His appointment will last for two years and he has already started his role, the Department for Business, Energy and Industrial Strategy (BEIS) announced.

Universities minister Jo Johnson added: “By taking into account important measures such as student satisfaction and graduate employment rates, the Teaching Excellence Framework will give students clear information about where they can achieve the best outcomes and for the first time, place teaching quality on a par with research.  

“Professor Husbands has senior leadership experience from a varied range of higher education providers, in addition to direct knowledge of teaching in other sectors and a distinguished research background. 

“In his new role he will help to build on the existing high standards we expect of providers, stretching the best and rightly encouraging those with variable quality to improve.”
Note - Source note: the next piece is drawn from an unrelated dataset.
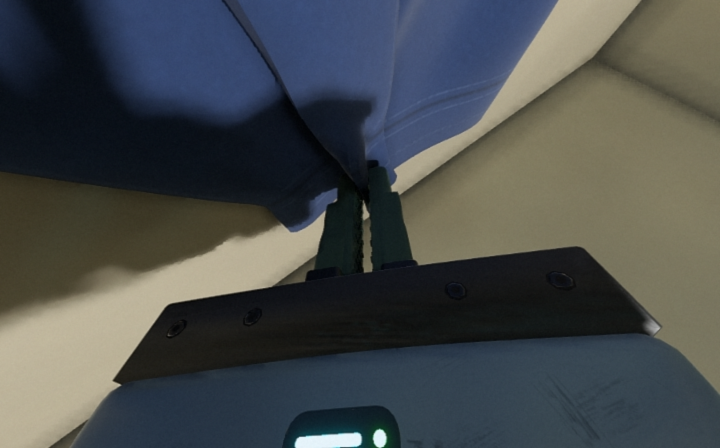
Responsibility for universities was handed over to the Department for Education as part of Theresa May’s first reshuffle, with Johnson’s post now split between the two departments.

He announced in July that the cap on tuition fees would rise beyond £9,000 to £9,250 per year for the first time for courses beginning in 2017/18.

That increase applied to all universities, but the government intends from 2019 to introduce a tiered system, meaning that those institutions which do not register on the TEF have their fee cap frozen in cash terms, those which "meet expectations" can increase fees by half the rate of inflation, and those rated "excellent" or "outstanding" can increase them in line with the full RPIX measure of inflation.